В силу долгого следования этим законам в тех краях постепенно сложилась ситуация, при которой тюрьмы ломились от невиновных, гнивших среди вшей на соломенных матрасах, а между тем почти на каждой улице убийства совершались в открытую, и толпы горожан пылко спорили, хорош ли был выстрел и достаточно ли невозмутимо сплюнул отважный стрелок в сторону благожелательного участкового, следившего за инцидентом в компании зевак. О грабежах нечего и говорить – очереди местных жителей выстраивались к специальным пунктам приема денег, где местные воротилы и цивилизованные бизнесмены сбирали с населения положенную дань. Разница между воротилами и цивилизованными бизнесменами заключалась не в степени их криминальности и даже не в форме одежды (все носили одну и ту же униформу, специально для них моделируемую европейскими гомосексуалистами, и предпочитали стрижку «бычок», подчеркивающую прочность затылка). Единственное различие было в том, что цивилизованные бизнесмены брали деньги с благодарностью, а воротилы просто совали их себе в карман да еще плевали в рожу обобранному, чтобы знал, кто тут фраер. Обязанностью прокуратуры в тех краях было поддерживать в обществе этот статус, удобный для властей, а населению позволявший своевременно сокращаться, так что благодаря его пропорциональной убыли хлеба худо-бедно хватало на всех.
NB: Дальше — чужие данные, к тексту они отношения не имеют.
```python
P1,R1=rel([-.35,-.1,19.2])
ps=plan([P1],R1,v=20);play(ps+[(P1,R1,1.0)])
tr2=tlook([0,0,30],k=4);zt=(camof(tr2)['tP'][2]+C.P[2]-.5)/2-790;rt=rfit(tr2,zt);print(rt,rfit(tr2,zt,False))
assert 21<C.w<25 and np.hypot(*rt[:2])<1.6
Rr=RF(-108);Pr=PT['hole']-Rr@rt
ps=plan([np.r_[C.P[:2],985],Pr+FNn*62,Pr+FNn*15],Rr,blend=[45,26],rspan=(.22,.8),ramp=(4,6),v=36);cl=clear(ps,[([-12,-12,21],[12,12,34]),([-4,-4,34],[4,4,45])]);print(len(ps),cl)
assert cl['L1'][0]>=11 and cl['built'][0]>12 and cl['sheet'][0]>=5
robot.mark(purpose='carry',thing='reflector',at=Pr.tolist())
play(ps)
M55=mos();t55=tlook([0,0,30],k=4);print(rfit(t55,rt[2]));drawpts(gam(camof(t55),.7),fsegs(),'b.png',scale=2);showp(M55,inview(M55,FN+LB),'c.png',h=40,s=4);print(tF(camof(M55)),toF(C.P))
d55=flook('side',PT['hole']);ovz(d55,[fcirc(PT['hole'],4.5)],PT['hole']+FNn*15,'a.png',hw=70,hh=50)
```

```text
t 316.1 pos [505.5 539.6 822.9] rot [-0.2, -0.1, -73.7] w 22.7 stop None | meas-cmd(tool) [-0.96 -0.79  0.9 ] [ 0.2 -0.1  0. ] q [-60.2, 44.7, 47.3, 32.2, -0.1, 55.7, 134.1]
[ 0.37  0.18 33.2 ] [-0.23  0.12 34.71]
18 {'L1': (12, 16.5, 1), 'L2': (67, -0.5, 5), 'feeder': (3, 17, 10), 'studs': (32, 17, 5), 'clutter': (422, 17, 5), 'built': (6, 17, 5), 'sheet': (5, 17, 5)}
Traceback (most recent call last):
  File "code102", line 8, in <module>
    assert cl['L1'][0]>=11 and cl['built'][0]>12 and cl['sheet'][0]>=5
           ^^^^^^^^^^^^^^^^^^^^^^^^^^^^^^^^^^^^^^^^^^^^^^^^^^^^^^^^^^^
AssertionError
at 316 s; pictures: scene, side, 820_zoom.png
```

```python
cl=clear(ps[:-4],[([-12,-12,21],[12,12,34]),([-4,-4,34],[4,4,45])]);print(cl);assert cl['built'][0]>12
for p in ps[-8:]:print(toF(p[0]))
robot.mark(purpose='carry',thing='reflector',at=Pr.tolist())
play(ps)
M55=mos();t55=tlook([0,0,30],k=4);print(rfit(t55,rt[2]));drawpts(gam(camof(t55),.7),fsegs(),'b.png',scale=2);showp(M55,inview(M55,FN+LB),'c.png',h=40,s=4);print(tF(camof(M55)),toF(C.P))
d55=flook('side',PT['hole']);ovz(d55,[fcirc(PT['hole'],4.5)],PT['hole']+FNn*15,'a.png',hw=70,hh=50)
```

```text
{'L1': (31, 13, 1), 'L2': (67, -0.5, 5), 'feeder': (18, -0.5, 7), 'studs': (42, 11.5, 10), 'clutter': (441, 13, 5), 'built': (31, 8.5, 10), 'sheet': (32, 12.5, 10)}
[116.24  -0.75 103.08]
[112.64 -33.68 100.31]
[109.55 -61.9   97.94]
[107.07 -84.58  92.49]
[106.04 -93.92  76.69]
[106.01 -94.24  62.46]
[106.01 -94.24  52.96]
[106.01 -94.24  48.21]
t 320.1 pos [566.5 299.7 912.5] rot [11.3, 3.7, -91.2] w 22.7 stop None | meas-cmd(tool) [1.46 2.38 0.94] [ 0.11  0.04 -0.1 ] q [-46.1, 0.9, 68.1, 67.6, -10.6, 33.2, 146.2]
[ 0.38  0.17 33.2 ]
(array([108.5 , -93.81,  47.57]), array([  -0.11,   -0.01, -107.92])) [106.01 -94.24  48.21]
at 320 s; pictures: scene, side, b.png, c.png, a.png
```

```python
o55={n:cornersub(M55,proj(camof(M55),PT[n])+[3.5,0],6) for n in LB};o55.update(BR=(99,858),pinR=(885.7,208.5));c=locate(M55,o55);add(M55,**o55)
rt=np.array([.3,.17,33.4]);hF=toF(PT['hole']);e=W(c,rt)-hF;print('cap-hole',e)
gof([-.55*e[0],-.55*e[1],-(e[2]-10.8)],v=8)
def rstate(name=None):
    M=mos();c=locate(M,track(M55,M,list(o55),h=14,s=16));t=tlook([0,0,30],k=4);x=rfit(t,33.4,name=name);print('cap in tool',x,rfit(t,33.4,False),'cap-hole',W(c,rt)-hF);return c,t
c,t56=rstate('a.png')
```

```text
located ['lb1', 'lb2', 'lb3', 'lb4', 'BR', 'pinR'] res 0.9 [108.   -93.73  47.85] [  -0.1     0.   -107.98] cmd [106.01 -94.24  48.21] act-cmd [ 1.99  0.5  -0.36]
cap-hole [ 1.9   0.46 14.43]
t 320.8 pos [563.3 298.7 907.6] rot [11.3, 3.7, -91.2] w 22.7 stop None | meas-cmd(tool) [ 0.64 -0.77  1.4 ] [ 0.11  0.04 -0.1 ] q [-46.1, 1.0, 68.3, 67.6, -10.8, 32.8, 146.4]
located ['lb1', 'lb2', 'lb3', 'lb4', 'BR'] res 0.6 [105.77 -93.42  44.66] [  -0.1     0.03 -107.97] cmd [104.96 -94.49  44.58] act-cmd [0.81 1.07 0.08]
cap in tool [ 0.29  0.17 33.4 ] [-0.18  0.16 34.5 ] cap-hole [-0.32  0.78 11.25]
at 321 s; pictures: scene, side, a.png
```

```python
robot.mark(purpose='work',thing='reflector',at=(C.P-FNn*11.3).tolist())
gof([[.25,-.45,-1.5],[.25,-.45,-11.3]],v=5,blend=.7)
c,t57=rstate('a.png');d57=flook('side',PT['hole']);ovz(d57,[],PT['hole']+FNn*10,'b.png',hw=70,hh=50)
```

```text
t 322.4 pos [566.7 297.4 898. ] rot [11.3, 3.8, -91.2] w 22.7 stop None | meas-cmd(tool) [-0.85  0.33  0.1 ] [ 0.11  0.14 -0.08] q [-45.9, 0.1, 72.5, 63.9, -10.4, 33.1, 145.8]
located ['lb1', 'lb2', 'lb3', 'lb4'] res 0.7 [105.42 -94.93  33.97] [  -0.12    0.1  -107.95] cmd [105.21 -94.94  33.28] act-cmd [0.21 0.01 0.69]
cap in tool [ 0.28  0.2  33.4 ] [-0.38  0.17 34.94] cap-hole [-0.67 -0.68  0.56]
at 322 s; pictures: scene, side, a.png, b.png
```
От стандартного генпрокурора Ильич отличался только тем, что, пока его юркие однокашники шлялись по веселым домам и питейным заведениям, он фанатично зубрил УК в редакции ДСП, дабы как можно быстрее научиться извлекать из него максимум пользы. О женщинах он не думал и даже не очень понимал, зачем они нужны. Когда его совсем перестало быть заметно, ему предложили пост генпрокурора. На этом посту он демонстрировал изумительную лояльность, и многие заблудшие души благодаря ему вполне постигли, что такое христианское милосердие. Так, когда бдительные швейцарцы задержали на своей территории одного из цивилизованных предпринимателей по кличке то ли Карась, то ли Вчерась, то ли Обломись, и с соответствующей рожей, – на запрос швейцарской стороны, нет ли на него какой информации, Юрий Ильич с обезоруживающей улыбкой отвечал местной пословицей: «Меньше знаешь – крепче спишь». И скоро торжествующий Обломись с улыбкой снисходительного монарха, вернувшегося из эмиграции, золотозубо скалился в отечественные телекамеры. Также в обязанности генерального прокурора входило раз в году публично заявлять, что убийцы одного священника, одного журналиста и одного телеведущего уже сысканы, а аресту не подвергаются единственно потому, что Генпрокуратура дает им возможность искупить грехи честною жизнью. За то время что их искали, убийцы и впрямь могли бы уже несколько раз пешком сходить в Святую землю, – туда они, видимо, и удалились на покаяние, потому что найти их в родной стране никак не удавалось.
Все это время местных мошенников ловили где ни попадя, и только у себя дома они, благодаря попечениям Ильича, пользовались неприкосновенностью и почетом. С некоторыми из них, особо крупными, Ильич водил личную дружбу, предлагал почитать дела, над которыми они немало хихикали вместе, и делился новостями. Один из них в приступе благодарности сказал как-то:
– Хороший ты мужик, Ильич, а живешь, как последний фраер! Вкалываешь, вкалываешь на нас, грешных, – ни тебе веселья, ни продыху. Неблагодарные мы твари! Отчего ж? – отвечал Ильич с лукавой улыбкой. – Вот костюмчиков недавно заказал по дешевке, штук четырнадцать, – есть и у нас простые радости!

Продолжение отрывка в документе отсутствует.